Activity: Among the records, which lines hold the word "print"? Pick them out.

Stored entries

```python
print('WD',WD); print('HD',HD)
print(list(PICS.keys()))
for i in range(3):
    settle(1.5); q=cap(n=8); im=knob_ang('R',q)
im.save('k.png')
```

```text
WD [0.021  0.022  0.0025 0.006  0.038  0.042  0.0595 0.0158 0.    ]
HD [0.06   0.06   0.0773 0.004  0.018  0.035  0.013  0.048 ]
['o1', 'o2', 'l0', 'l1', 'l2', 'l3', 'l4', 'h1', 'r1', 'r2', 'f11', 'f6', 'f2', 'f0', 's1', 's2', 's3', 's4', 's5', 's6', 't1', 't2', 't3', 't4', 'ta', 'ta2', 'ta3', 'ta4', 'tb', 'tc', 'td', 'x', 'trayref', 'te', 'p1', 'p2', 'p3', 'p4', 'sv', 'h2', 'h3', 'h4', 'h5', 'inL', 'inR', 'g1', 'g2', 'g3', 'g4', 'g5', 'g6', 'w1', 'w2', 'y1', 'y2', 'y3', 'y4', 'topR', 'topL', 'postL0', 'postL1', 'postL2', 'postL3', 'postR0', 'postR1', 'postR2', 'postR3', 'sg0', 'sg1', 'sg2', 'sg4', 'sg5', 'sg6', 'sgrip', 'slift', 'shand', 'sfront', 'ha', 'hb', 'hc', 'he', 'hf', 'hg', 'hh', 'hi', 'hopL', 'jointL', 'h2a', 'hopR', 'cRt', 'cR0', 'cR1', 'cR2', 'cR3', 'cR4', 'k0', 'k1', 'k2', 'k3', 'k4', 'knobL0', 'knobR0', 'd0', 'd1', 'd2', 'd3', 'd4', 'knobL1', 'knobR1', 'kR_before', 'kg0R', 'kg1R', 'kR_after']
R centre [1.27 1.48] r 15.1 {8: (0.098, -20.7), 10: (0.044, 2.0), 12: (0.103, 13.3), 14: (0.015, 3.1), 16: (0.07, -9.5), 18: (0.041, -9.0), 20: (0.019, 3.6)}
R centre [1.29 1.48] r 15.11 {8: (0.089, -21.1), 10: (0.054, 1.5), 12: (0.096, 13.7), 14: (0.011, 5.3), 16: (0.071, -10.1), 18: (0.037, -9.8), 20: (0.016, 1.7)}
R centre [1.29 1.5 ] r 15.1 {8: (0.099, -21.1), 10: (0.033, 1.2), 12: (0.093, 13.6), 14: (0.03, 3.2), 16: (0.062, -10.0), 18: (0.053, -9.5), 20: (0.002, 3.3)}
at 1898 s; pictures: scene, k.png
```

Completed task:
print('WD',WD); print('HD',HD)
print(list(PICS.keys()))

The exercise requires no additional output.